Это явление я рассматриваю и классифицирую в рамках неофеодализма,
доктрины, изобличению которой я посвятил много сил и времени. Пожалуй, я
первый ввел и использовал этот термин, который сегодня широко применяется
Наумом Хомским (он же Ноам Чомски; с ним я в свое время дискутировал на эту
тему), Дэйвидом Айком, или Антоном Баумгартеном. Мотив наступления
неофеодализма и нового Средневековья на всех фронтах я развиваю почти во
всех своих литературных и не литературных произведениях (в частности, весьма
развернуто - в громадной работе "ГУЛАГ Палестины" (начало 1990-х).

3 основных проекта ввели в жизнь в XX веке и разрабатывали одни и те же
силы, пытаясь внедрить в жизнь неофеодализм: революция 1917 года в России,
гитлеровский переворот в Германии, и образование государства Израиль в
Палестине. Два первых проекта в больших странах (России и Германии)
провалились, и обкатку третьего начали уже после этих грандиозных провалов,
чтобы в крошечном "городе"-государстве, в изолированной среде, "довести его
до ума" - и оттуда, из этой тайной лаборатории, распространить по всему
свету. С экспансией этой доктрины связано убийство Президента Кеннеди,
импичмент Никсона и Клинтона, развал СССР. Основные агенты неофеодализма в
сегодняшнем мире: британский режим, и администрации Буша и Ольмерта.

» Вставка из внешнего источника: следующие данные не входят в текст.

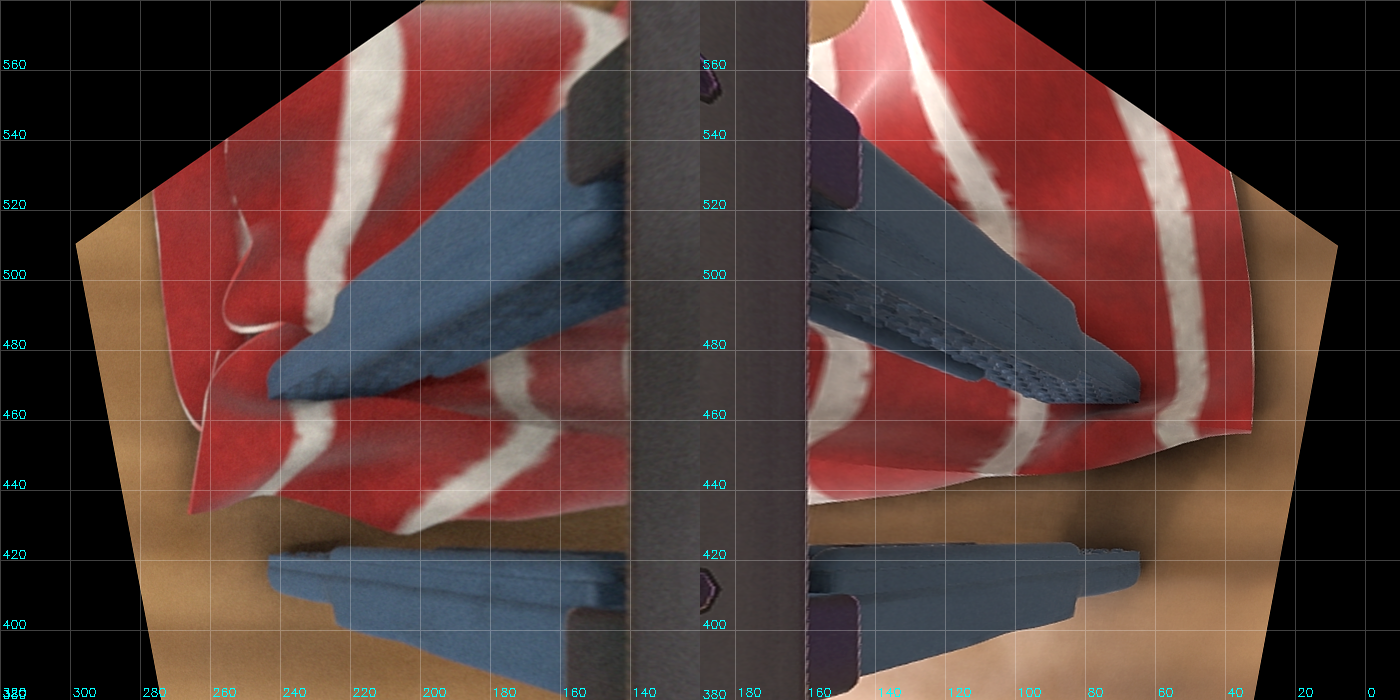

В культурологическом плане главное направление идеологов неофеодализма
сконцентрировалось на разрушении европейской культуры, обрыве ее связей с
традицией, а традиции - с живым новаторством, на бесповоротной дискредитации
авангардного искусства путем доведения его до полного абсурда, т.е. до своей
противоположности. Именно это и попытались (вместе с бесчисленным множеством
других предприятий) осуществить в рамках московского концептуализма.

Конечно, не следует это понимать так, что какой-то сотрудник ЦРУ лично
встречался с Рубинштейном или Сапгиром, и дал каждому задание писать то-то и
то-то. Просто личности, которые могли по своим внутренним наклонностям и
особенностям развиваться в "нужную" сторону, были вычислены, и в дальнейшем,
через какие-то закулисные манипуляции, им тайно помогали, с помощью тех или
иных пружин выталкивая наверх.

Если в сталинские времена разведки Запада толкали своих людей наверх -
в советский истэблишмент, то с начала 1960-х они приняли гениальное решение
проводить свои кандидатуры в той же мере и в среду неформальных групп и
объединений, представляющих нарождавшийся андерграунд.

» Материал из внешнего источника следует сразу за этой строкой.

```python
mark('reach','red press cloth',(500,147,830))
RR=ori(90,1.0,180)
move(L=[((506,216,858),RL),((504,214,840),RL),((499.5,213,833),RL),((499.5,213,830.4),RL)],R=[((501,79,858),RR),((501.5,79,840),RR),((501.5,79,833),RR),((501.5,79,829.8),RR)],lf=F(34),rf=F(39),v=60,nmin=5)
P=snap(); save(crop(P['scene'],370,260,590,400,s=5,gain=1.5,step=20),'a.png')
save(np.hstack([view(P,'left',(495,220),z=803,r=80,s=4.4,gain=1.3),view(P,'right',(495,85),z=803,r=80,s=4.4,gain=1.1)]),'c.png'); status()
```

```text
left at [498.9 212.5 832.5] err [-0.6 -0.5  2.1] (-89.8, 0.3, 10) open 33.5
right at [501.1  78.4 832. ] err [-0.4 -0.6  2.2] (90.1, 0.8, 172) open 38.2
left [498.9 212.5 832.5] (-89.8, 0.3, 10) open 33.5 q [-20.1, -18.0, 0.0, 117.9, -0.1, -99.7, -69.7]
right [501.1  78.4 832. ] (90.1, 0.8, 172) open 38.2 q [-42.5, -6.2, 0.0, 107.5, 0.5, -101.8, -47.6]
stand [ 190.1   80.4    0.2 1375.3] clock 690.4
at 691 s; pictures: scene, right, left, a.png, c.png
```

Именно потому, что хозяев доктрины неофеодализма следует искать среди
богатейших финансовых баронов мира из еврейских династий, возможности
которых просто сказочные, наверх оказались вытолкнуты те, имена которых
красуются на обложках и страницах в Интернет израильских издательств, на
русском языке выпускающих серию "наши, еврейские писатели". В этой серии
Бродский, Самойлов, Коржавин, Кушнер, Мориц, Сапгир, и даже не евреи Гейне,
Мандельштам и Пастернак, которые евреями могут считаться только по
расистским, или даже, скорее, по нацистским выкладкам. Эти имена оказались
на всех ведущих позициях, во всех творческих объединениях, движениях и
кружках.

Поэзия, связанная с этими именами, варится в своем собственном соку.
Они друг друга читают, критикуют, переводят (Слуцкий, Мориц и Сапгир - того
же Овсея Дриза), а Сапгиру не дает покоя слава и стиль русского "еврейского"
поэта Маршака, и он ему подражает ("Леса-Чудеса"; кстати, по-настоящему
талантливая поэзия). Уровень Сапгира очень неровный: рядом с потрясающими
стихами - невыразительные и скомканные, иногда рядом с гениальной строкой
прячется совершенно банальная.

Не следует забывать о том, что в его эпоху Сапгир не был наделен
никаким статусом. Его не признавали. Газеты и журналы не печатали его, не
упоминали о его выступлениях. Он был вынужден уйти в детскую поэзию и в
переводы, чтобы остаться в русле профессиональной литературной деятельности.
С другой стороны, доступ к слушательской и читательской аудитории никогда не
прерывался, и бесперебойные чтения, выступления, выставки, лекции,
публикации за рубежом: все это было. Надо прибавить сюда творческие поездки
"за границы", влияние его авторитета, дававшее возможность навязать
журналам, публикациям и мероприятиям свои имена, своих любимчиков и друзей.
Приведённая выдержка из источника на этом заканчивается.